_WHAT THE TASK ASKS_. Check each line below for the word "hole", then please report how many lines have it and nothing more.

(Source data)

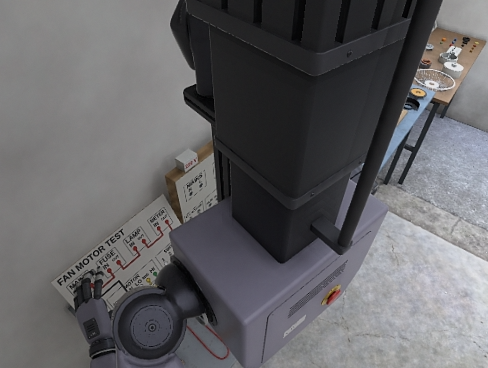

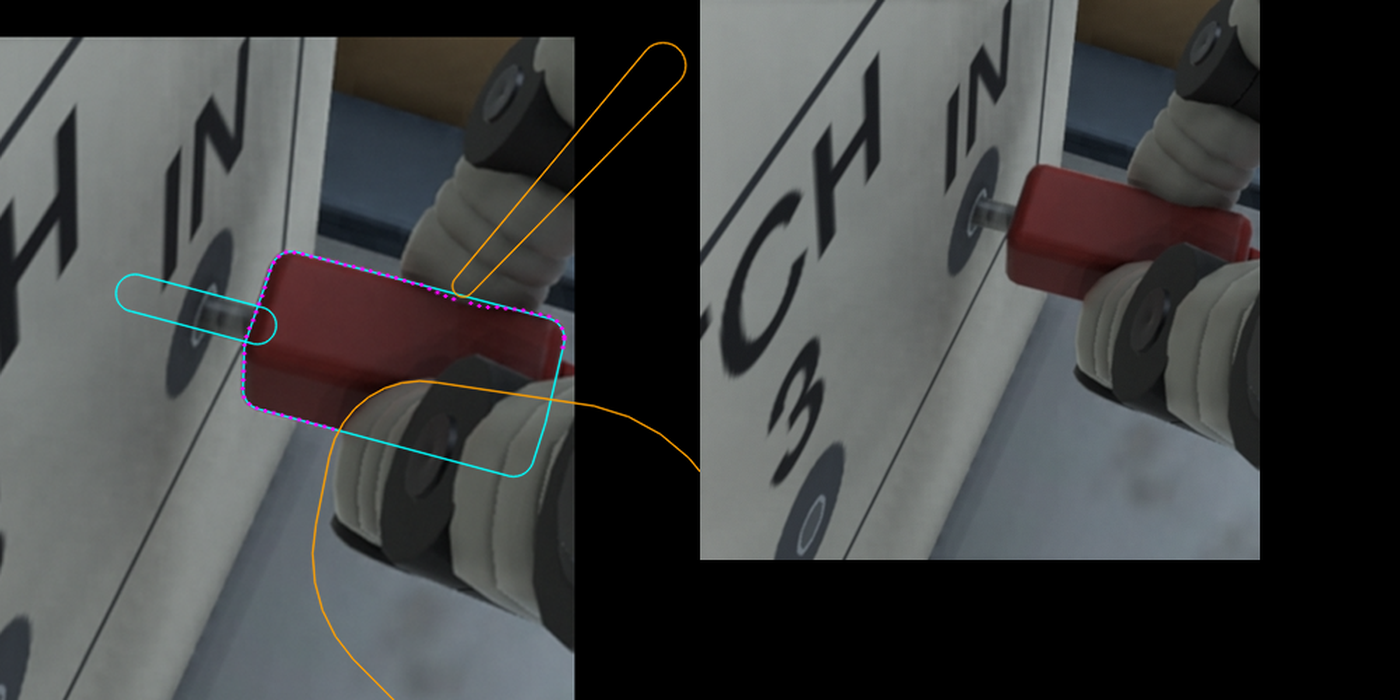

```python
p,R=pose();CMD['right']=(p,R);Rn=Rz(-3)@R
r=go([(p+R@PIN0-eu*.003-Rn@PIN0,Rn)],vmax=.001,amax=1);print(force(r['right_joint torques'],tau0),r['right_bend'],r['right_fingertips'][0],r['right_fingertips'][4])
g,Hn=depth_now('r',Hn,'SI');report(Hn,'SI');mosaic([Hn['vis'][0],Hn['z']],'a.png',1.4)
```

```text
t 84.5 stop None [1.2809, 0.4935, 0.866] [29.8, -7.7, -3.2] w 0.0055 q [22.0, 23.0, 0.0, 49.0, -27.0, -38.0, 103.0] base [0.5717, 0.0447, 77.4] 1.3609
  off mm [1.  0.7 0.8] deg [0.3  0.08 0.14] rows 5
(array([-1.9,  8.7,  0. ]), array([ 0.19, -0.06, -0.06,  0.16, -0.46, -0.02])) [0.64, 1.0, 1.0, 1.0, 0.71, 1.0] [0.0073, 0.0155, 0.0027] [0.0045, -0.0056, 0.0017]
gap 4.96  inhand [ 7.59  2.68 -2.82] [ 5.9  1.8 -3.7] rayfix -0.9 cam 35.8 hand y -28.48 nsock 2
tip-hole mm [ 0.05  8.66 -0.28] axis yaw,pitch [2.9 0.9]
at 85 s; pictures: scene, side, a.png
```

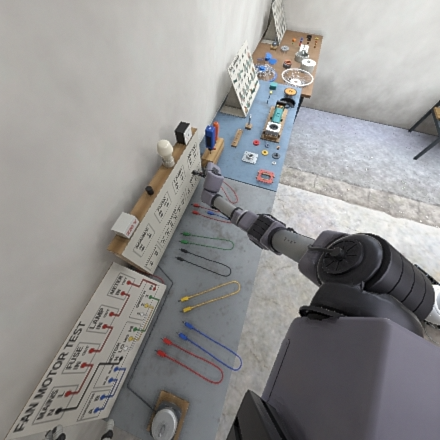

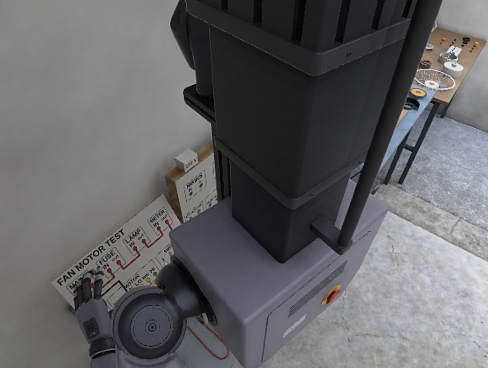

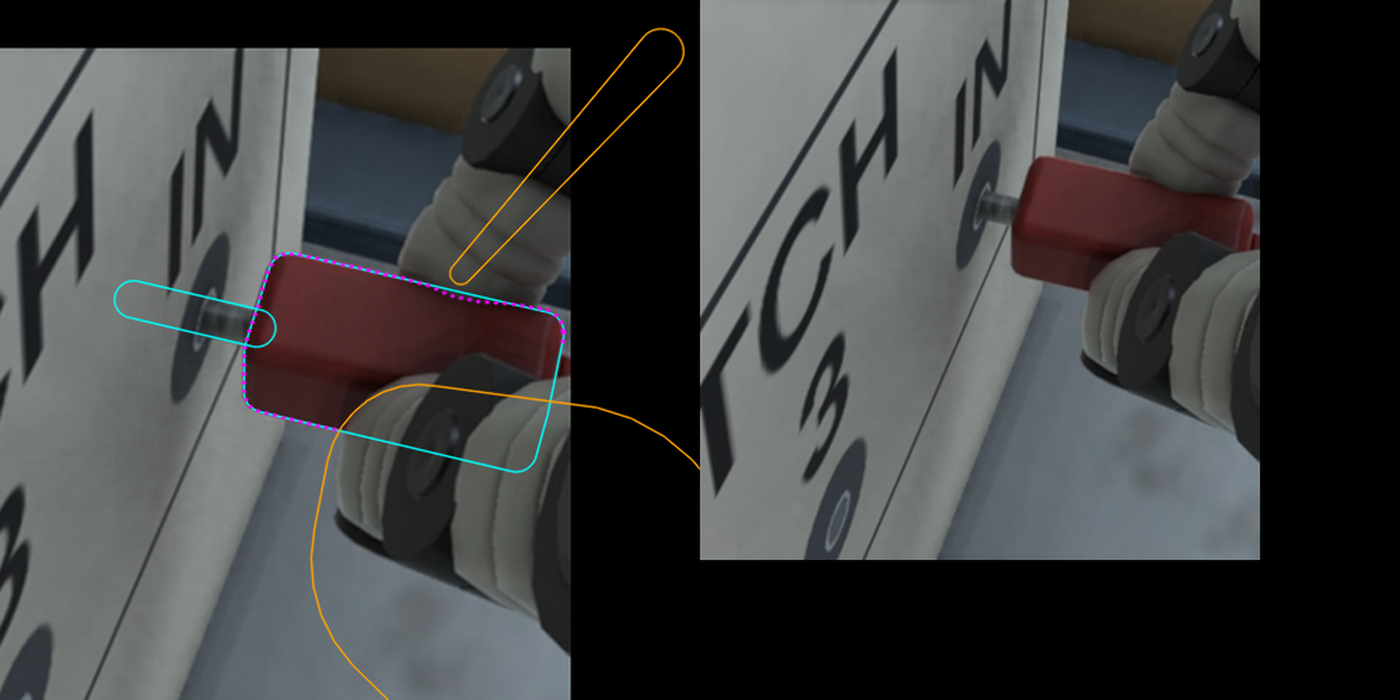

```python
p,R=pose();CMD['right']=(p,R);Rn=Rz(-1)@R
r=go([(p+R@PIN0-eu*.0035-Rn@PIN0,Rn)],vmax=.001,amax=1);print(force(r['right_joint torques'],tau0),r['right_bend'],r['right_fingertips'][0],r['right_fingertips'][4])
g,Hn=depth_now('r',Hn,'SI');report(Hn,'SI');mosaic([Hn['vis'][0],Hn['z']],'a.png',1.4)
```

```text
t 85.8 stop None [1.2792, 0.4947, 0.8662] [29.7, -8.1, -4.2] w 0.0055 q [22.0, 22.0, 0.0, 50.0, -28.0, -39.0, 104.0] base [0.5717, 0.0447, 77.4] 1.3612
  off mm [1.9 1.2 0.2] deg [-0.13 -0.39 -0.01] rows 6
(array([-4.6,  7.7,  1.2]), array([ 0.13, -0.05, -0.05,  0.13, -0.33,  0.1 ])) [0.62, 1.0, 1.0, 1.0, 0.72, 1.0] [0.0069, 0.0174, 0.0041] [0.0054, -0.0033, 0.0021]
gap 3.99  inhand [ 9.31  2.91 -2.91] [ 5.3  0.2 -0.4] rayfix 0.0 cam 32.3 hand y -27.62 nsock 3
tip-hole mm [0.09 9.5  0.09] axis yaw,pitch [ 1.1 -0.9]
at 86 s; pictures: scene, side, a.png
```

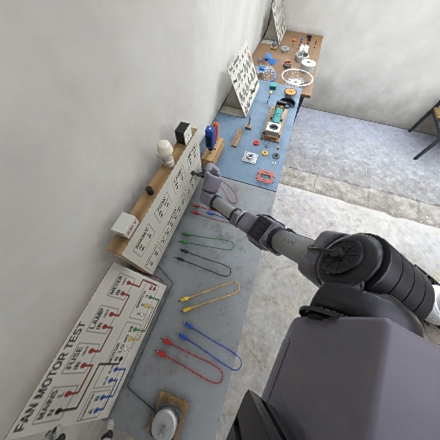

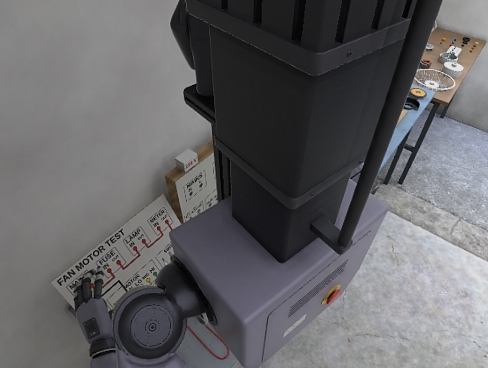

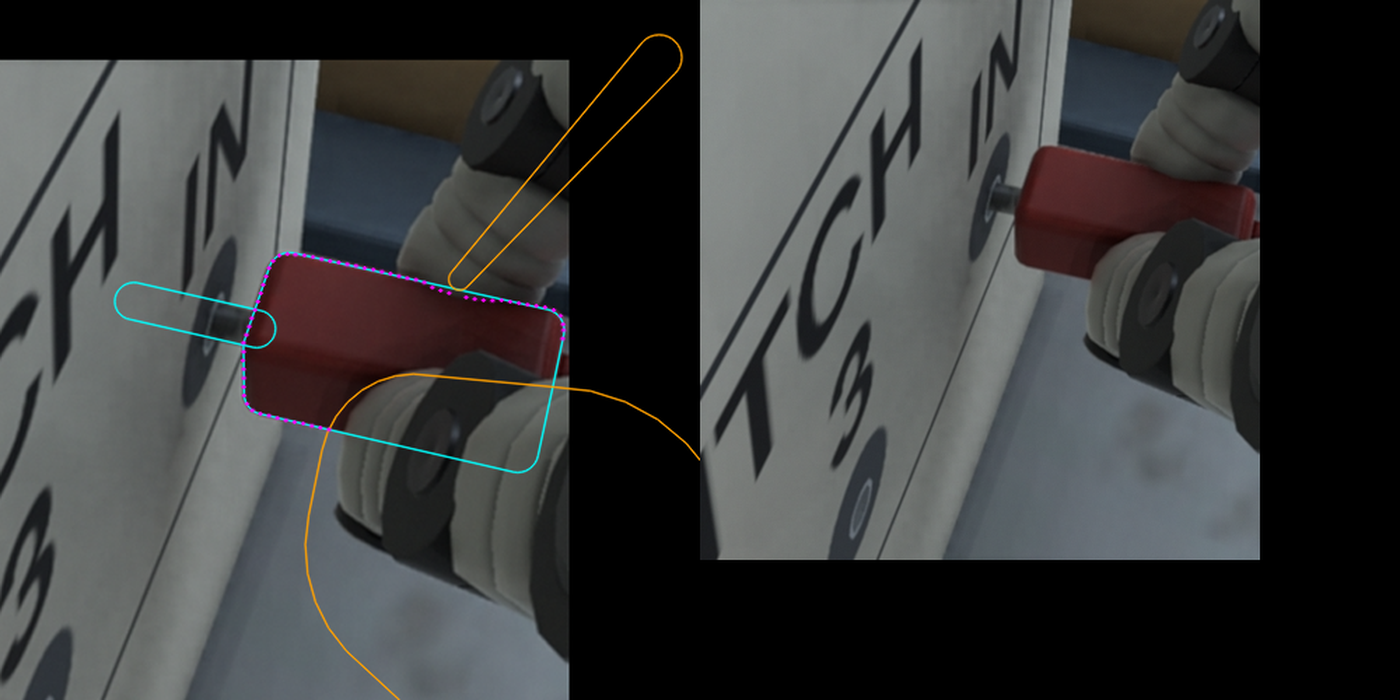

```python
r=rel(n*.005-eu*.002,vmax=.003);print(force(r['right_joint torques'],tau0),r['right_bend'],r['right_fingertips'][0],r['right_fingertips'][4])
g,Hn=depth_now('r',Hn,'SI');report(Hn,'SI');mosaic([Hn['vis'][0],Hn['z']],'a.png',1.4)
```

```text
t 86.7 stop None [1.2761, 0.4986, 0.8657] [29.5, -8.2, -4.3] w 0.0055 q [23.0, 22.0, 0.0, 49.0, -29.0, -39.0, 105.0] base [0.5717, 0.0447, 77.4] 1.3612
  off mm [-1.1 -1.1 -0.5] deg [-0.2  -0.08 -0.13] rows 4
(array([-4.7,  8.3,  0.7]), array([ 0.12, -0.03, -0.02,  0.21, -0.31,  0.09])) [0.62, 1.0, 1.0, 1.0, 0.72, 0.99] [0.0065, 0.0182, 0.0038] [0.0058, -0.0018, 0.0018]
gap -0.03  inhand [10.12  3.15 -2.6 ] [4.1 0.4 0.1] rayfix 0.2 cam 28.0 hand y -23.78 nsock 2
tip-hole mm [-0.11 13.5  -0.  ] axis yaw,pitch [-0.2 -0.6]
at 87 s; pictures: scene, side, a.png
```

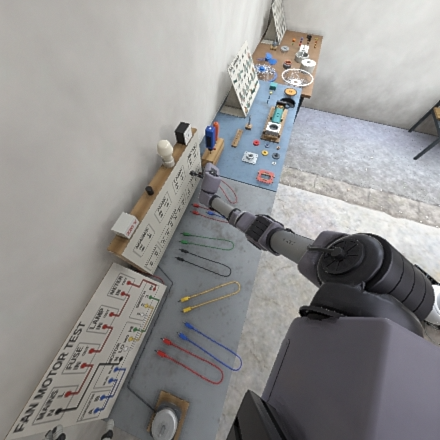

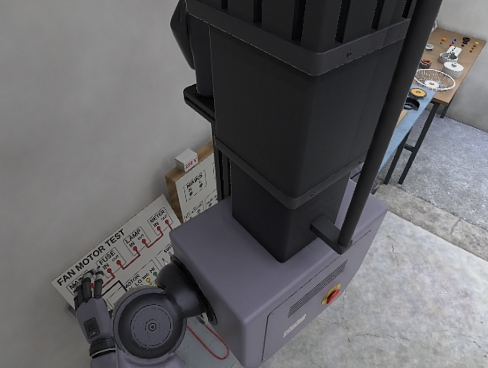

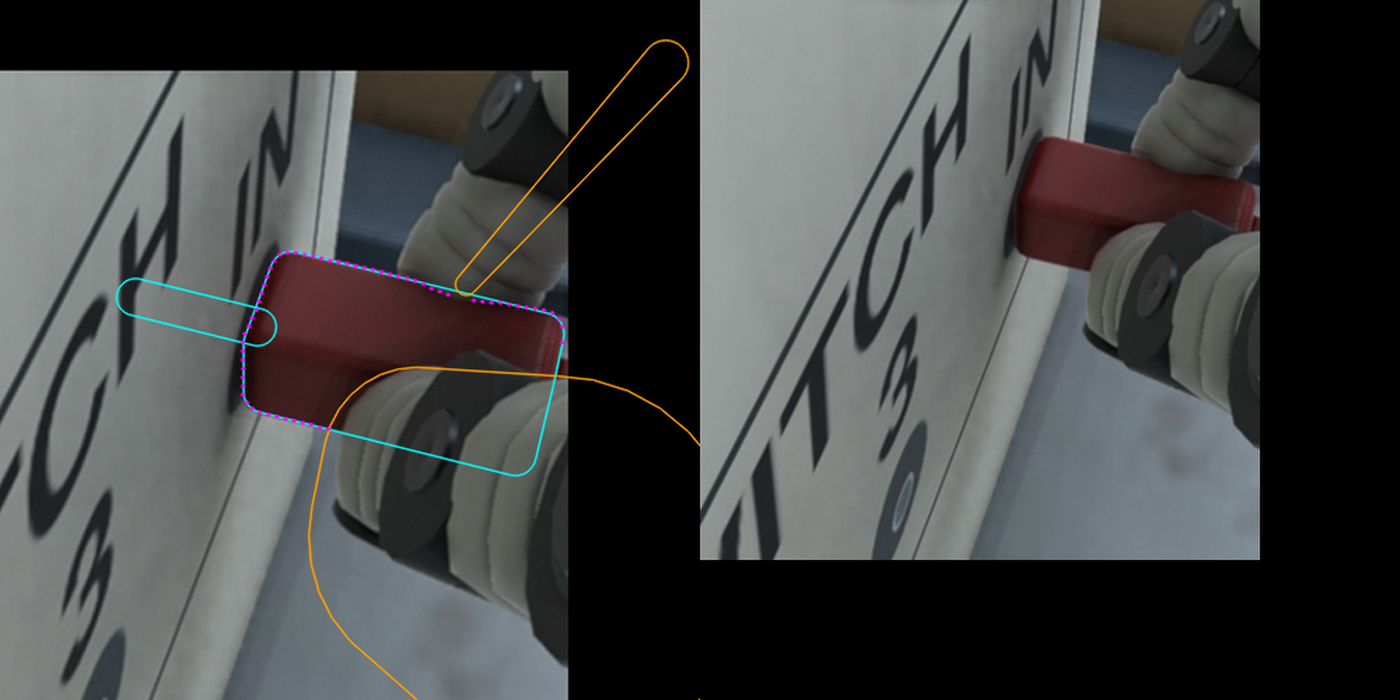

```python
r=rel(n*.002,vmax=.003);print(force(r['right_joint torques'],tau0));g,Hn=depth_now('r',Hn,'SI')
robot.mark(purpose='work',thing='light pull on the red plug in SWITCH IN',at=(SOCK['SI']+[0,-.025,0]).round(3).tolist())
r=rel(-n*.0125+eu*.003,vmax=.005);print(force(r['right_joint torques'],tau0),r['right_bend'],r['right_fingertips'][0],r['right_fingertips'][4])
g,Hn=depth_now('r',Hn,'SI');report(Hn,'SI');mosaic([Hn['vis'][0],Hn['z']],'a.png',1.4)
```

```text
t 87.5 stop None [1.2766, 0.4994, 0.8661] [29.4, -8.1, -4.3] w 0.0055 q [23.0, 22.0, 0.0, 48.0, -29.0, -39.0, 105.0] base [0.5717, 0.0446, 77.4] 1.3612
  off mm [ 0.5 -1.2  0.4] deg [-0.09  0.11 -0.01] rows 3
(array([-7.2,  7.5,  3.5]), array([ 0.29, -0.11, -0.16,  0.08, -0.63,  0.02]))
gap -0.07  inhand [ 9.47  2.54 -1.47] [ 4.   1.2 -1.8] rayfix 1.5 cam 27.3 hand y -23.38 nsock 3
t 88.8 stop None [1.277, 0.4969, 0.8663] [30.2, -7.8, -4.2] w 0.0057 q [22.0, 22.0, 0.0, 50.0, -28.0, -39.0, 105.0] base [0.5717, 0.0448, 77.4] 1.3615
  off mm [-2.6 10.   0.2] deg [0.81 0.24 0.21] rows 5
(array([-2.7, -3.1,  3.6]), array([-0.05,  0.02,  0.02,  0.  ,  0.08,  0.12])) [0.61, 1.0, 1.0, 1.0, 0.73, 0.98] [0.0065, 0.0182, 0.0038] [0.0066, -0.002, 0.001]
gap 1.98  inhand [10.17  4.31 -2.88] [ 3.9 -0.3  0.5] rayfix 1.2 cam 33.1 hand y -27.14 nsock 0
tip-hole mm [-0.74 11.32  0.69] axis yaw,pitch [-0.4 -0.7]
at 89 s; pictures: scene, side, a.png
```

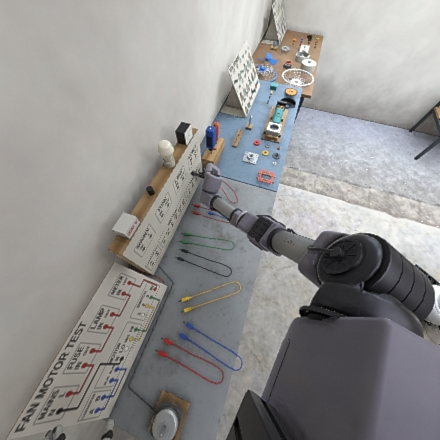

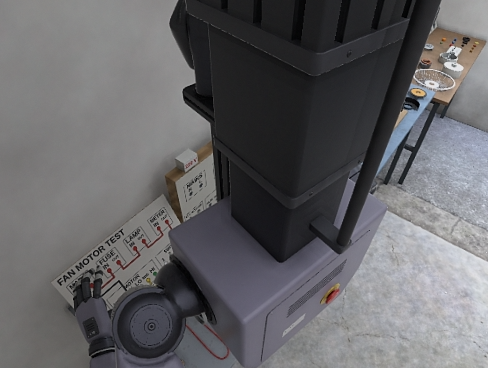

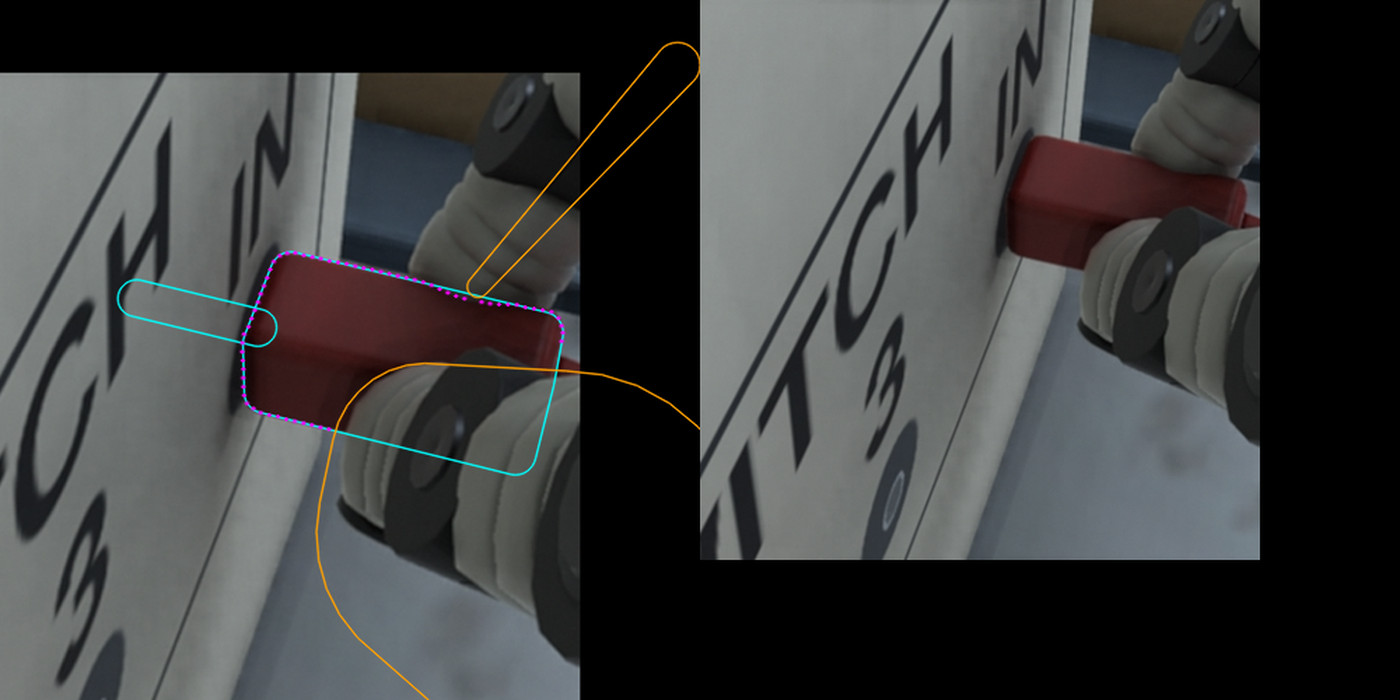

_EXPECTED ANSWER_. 4